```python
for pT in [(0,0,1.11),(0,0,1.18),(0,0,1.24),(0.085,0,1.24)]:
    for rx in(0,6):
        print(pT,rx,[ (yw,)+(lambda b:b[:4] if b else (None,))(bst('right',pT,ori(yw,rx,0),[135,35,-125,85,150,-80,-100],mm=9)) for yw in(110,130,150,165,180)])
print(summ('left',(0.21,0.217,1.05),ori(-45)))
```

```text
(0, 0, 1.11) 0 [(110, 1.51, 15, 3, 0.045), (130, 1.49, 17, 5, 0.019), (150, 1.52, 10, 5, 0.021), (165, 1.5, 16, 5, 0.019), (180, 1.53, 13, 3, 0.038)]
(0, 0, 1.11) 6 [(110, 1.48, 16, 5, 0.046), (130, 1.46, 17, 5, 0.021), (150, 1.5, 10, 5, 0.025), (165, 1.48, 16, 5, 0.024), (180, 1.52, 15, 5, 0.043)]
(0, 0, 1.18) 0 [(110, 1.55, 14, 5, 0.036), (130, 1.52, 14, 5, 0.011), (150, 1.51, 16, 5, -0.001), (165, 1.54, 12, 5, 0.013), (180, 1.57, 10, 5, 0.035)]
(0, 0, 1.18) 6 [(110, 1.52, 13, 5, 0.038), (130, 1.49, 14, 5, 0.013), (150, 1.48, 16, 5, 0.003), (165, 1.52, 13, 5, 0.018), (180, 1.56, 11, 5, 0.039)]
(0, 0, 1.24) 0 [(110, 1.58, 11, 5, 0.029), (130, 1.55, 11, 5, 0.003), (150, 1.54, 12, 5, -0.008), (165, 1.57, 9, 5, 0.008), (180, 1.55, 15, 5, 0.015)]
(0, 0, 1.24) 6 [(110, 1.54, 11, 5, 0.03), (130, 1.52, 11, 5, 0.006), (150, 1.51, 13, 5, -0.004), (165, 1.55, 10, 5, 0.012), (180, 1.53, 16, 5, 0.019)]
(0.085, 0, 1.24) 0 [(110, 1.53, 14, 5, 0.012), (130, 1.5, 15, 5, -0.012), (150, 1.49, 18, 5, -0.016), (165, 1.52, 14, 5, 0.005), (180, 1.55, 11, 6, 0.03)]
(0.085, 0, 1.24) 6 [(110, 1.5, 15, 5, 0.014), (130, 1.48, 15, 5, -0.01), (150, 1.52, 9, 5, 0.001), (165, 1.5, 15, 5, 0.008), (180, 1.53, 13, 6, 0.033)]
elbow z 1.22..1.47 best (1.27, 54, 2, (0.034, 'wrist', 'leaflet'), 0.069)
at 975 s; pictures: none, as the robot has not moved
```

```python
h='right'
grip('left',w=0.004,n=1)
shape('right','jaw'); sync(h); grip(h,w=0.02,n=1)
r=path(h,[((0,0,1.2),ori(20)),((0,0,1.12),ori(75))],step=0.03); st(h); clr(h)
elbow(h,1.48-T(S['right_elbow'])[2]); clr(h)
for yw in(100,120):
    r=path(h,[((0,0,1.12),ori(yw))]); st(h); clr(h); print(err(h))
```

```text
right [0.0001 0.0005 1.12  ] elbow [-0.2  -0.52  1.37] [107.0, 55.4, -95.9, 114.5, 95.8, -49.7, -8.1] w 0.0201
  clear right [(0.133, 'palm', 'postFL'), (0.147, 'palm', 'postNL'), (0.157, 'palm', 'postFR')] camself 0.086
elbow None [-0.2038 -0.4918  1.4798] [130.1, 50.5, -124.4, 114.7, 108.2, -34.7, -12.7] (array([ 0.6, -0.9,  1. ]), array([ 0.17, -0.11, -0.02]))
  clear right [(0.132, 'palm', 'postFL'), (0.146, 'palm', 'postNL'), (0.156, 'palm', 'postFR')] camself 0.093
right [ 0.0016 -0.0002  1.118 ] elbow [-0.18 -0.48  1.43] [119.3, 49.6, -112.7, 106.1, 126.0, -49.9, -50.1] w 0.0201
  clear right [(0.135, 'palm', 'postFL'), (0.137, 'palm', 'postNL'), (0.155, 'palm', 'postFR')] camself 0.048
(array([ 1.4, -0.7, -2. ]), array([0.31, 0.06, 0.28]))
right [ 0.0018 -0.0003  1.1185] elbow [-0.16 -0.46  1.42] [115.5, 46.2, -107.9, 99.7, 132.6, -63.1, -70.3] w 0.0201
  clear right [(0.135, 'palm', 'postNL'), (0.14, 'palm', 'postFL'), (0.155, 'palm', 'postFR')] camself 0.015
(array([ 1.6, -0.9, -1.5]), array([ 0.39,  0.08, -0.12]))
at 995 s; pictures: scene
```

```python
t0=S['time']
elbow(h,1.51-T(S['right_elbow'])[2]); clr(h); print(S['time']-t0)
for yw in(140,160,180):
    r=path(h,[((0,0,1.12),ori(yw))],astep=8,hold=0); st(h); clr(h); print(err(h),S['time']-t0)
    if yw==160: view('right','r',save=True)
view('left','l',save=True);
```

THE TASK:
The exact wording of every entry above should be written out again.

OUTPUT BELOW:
```python
for pT in [(0,0,1.11),(0,0,1.18),(0,0,1.24),(0.085,0,1.24)]:
    for rx in(0,6):
        print(pT,rx,[ (yw,)+(lambda b:b[:4] if b else (None,))(bst('right',pT,ori(yw,rx,0),[135,35,-125,85,150,-80,-100],mm=9)) for yw in(110,130,150,165,180)])
print(summ('left',(0.21,0.217,1.05),ori(-45)))
```

```text
(0, 0, 1.11) 0 [(110, 1.51, 15, 3, 0.045), (130, 1.49, 17, 5, 0.019), (150, 1.52, 10, 5, 0.021), (165, 1.5, 16, 5, 0.019), (180, 1.53, 13, 3, 0.038)]
(0, 0, 1.11) 6 [(110, 1.48, 16, 5, 0.046), (130, 1.46, 17, 5, 0.021), (150, 1.5, 10, 5, 0.025), (165, 1.48, 16, 5, 0.024), (180, 1.52, 15, 5, 0.043)]
(0, 0, 1.18) 0 [(110, 1.55, 14, 5, 0.036), (130, 1.52, 14, 5, 0.011), (150, 1.51, 16, 5, -0.001), (165, 1.54, 12, 5, 0.013), (180, 1.57, 10, 5, 0.035)]
(0, 0, 1.18) 6 [(110, 1.52, 13, 5, 0.038), (130, 1.49, 14, 5, 0.013), (150, 1.48, 16, 5, 0.003), (165, 1.52, 13, 5, 0.018), (180, 1.56, 11, 5, 0.039)]
(0, 0, 1.24) 0 [(110, 1.58, 11, 5, 0.029), (130, 1.55, 11, 5, 0.003), (150, 1.54, 12, 5, -0.008), (165, 1.57, 9, 5, 0.008), (180, 1.55, 15, 5, 0.015)]
(0, 0, 1.24) 6 [(110, 1.54, 11, 5, 0.03), (130, 1.52, 11, 5, 0.006), (150, 1.51, 13, 5, -0.004), (165, 1.55, 10, 5, 0.012), (180, 1.53, 16, 5, 0.019)]
(0.085, 0, 1.24) 0 [(110, 1.53, 14, 5, 0.012), (130, 1.5, 15, 5, -0.012), (150, 1.49, 18, 5, -0.016), (165, 1.52, 14, 5, 0.005), (180, 1.55, 11, 6, 0.03)]
(0.085, 0, 1.24) 6 [(110, 1.5, 15, 5, 0.014), (130, 1.48, 15, 5, -0.01), (150, 1.52, 9, 5, 0.001), (165, 1.5, 15, 5, 0.008), (180, 1.53, 13, 6, 0.033)]
elbow z 1.22..1.47 best (1.27, 54, 2, (0.034, 'wrist', 'leaflet'), 0.069)
at 975 s; pictures: none, as the robot has not moved
```

```python
h='right'
grip('left',w=0.004,n=1)
shape('right','jaw'); sync(h); grip(h,w=0.02,n=1)
r=path(h,[((0,0,1.2),ori(20)),((0,0,1.12),ori(75))],step=0.03); st(h); clr(h)
elbow(h,1.48-T(S['right_elbow'])[2]); clr(h)
for yw in(100,120):
    r=path(h,[((0,0,1.12),ori(yw))]); st(h); clr(h); print(err(h))
```

```text
right [0.0001 0.0005 1.12  ] elbow [-0.2  -0.52  1.37] [107.0, 55.4, -95.9, 114.5, 95.8, -49.7, -8.1] w 0.0201
  clear right [(0.133, 'palm', 'postFL'), (0.147, 'palm', 'postNL'), (0.157, 'palm', 'postFR')] camself 0.086
elbow None [-0.2038 -0.4918  1.4798] [130.1, 50.5, -124.4, 114.7, 108.2, -34.7, -12.7] (array([ 0.6, -0.9,  1. ]), array([ 0.17, -0.11, -0.02]))
  clear right [(0.132, 'palm', 'postFL'), (0.146, 'palm', 'postNL'), (0.156, 'palm', 'postFR')] camself 0.093
right [ 0.0016 -0.0002  1.118 ] elbow [-0.18 -0.48  1.43] [119.3, 49.6, -112.7, 106.1, 126.0, -49.9, -50.1] w 0.0201
  clear right [(0.135, 'palm', 'postFL'), (0.137, 'palm', 'postNL'), (0.155, 'palm', 'postFR')] camself 0.048
(array([ 1.4, -0.7, -2. ]), array([0.31, 0.06, 0.28]))
right [ 0.0018 -0.0003  1.1185] elbow [-0.16 -0.46  1.42] [115.5, 46.2, -107.9, 99.7, 132.6, -63.1, -70.3] w 0.0201
  clear right [(0.135, 'palm', 'postNL'), (0.14, 'palm', 'postFL'), (0.155, 'palm', 'postFR')] camself 0.015
(array([ 1.6, -0.9, -1.5]), array([ 0.39,  0.08, -0.12]))
at 995 s; pictures: scene
```

```python
t0=S['time']
elbow(h,1.51-T(S['right_elbow'])[2]); clr(h); print(S['time']-t0)
for yw in(140,160,180):
    r=path(h,[((0,0,1.12),ori(yw))],astep=8,hold=0); st(h); clr(h); print(err(h),S['time']-t0)
    if yw==160: view('right','r',save=True)
view('left','l',save=True);
```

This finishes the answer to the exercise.